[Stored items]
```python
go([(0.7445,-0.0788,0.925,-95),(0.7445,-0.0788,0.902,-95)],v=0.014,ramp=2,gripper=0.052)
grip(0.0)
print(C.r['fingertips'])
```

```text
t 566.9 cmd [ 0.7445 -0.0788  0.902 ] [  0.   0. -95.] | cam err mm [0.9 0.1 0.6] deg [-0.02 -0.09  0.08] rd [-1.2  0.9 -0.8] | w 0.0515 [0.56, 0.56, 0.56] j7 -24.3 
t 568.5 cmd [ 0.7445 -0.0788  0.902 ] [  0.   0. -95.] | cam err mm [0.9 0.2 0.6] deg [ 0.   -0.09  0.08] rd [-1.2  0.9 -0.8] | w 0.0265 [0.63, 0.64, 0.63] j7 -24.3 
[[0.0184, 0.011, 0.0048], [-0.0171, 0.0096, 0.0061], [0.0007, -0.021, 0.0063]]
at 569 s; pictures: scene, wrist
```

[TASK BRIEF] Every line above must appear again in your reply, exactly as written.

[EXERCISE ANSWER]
```python
go([(0.7445,-0.0788,0.925,-95),(0.7445,-0.0788,0.902,-95)],v=0.014,ramp=2,gripper=0.052)
grip(0.0)
print(C.r['fingertips'])
```

```text
t 566.9 cmd [ 0.7445 -0.0788  0.902 ] [  0.   0. -95.] | cam err mm [0.9 0.1 0.6] deg [-0.02 -0.09  0.08] rd [-1.2  0.9 -0.8] | w 0.0515 [0.56, 0.56, 0.56] j7 -24.3 
t 568.5 cmd [ 0.7445 -0.0788  0.902 ] [  0.   0. -95.] | cam err mm [0.9 0.2 0.6] deg [ 0.   -0.09  0.08] rd [-1.2  0.9 -0.8] | w 0.0265 [0.63, 0.64, 0.63] j7 -24.3 
[[0.0184, 0.011, 0.0048], [-0.0171, 0.0096, 0.0061], [0.0007, -0.021, 0.0063]]
at 569 s; pictures: scene, wrist
```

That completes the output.